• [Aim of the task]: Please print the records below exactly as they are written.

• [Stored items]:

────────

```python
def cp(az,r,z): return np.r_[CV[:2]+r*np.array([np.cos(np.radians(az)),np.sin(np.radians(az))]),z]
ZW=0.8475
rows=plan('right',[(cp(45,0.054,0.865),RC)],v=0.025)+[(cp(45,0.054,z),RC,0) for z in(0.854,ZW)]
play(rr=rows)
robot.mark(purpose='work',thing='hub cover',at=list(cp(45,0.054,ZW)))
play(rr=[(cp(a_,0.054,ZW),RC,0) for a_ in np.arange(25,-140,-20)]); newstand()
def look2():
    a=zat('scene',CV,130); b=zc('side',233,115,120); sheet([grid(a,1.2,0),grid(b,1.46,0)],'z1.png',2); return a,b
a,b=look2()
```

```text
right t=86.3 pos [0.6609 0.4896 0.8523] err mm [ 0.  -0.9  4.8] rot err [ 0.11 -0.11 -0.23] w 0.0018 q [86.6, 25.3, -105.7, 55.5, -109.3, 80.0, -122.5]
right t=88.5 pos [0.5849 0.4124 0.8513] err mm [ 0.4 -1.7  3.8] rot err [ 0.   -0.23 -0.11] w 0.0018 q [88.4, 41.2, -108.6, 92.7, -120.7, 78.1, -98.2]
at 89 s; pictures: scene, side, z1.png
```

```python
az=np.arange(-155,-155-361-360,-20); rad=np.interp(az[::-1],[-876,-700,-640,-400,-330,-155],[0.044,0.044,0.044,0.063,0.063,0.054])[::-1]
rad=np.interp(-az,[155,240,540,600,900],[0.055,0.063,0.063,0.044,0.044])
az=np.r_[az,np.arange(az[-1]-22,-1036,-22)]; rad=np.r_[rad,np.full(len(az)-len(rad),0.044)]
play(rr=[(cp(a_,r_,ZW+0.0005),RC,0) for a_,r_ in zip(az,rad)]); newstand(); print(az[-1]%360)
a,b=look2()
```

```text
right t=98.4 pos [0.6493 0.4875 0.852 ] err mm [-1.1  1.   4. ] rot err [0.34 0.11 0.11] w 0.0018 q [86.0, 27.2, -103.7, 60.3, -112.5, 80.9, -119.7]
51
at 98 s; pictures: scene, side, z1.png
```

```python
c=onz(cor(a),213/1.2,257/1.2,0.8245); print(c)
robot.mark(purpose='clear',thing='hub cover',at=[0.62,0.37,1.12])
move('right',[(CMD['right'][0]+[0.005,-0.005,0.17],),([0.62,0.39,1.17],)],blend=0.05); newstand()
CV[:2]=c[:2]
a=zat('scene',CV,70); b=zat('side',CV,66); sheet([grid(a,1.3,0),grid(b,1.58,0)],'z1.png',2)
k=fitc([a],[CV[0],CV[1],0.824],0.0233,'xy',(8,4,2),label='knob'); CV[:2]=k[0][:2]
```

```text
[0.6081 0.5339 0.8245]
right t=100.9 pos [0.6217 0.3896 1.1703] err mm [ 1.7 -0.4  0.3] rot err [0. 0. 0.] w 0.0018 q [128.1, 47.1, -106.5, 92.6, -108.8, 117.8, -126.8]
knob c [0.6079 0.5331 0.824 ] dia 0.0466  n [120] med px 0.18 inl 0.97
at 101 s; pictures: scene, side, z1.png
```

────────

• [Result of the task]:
```python
def cp(az,r,z): return np.r_[CV[:2]+r*np.array([np.cos(np.radians(az)),np.sin(np.radians(az))]),z]
ZW=0.8475
rows=plan('right',[(cp(45,0.054,0.865),RC)],v=0.025)+[(cp(45,0.054,z),RC,0) for z in(0.854,ZW)]
play(rr=rows)
robot.mark(purpose='work',thing='hub cover',at=list(cp(45,0.054,ZW)))
play(rr=[(cp(a_,0.054,ZW),RC,0) for a_ in np.arange(25,-140,-20)]); newstand()
def look2():
    a=zat('scene',CV,130); b=zc('side',233,115,120); sheet([grid(a,1.2,0),grid(b,1.46,0)],'z1.png',2); return a,b
a,b=look2()
```

```text
right t=86.3 pos [0.6609 0.4896 0.8523] err mm [ 0.  -0.9  4.8] rot err [ 0.11 -0.11 -0.23] w 0.0018 q [86.6, 25.3, -105.7, 55.5, -109.3, 80.0, -122.5]
right t=88.5 pos [0.5849 0.4124 0.8513] err mm [ 0.4 -1.7  3.8] rot err [ 0.   -0.23 -0.11] w 0.0018 q [88.4, 41.2, -108.6, 92.7, -120.7, 78.1, -98.2]
at 89 s; pictures: scene, side, z1.png
```

```python
az=np.arange(-155,-155-361-360,-20); rad=np.interp(az[::-1],[-876,-700,-640,-400,-330,-155],[0.044,0.044,0.044,0.063,0.063,0.054])[::-1]
rad=np.interp(-az,[155,240,540,600,900],[0.055,0.063,0.063,0.044,0.044])
az=np.r_[az,np.arange(az[-1]-22,-1036,-22)]; rad=np.r_[rad,np.full(len(az)-len(rad),0.044)]
play(rr=[(cp(a_,r_,ZW+0.0005),RC,0) for a_,r_ in zip(az,rad)]); newstand(); print(az[-1]%360)
a,b=look2()
```

```text
right t=98.4 pos [0.6493 0.4875 0.852 ] err mm [-1.1  1.   4. ] rot err [0.34 0.11 0.11] w 0.0018 q [86.0, 27.2, -103.7, 60.3, -112.5, 80.9, -119.7]
51
at 98 s; pictures: scene, side, z1.png
```

```python
c=onz(cor(a),213/1.2,257/1.2,0.8245); print(c)
robot.mark(purpose='clear',thing='hub cover',at=[0.62,0.37,1.12])
move('right',[(CMD['right'][0]+[0.005,-0.005,0.17],),([0.62,0.39,1.17],)],blend=0.05); newstand()
CV[:2]=c[:2]
a=zat('scene',CV,70); b=zat('side',CV,66); sheet([grid(a,1.3,0),grid(b,1.58,0)],'z1.png',2)
k=fitc([a],[CV[0],CV[1],0.824],0.0233,'xy',(8,4,2),label='knob'); CV[:2]=k[0][:2]
```

```text
[0.6081 0.5339 0.8245]
right t=100.9 pos [0.6217 0.3896 1.1703] err mm [ 1.7 -0.4  0.3] rot err [0. 0. 0.] w 0.0018 q [128.1, 47.1, -106.5, 92.6, -108.8, 117.8, -126.8]
knob c [0.6079 0.5331 0.824 ] dia 0.0466  n [120] med px 0.18 inl 0.97
at 101 s; pictures: scene, side, z1.png
```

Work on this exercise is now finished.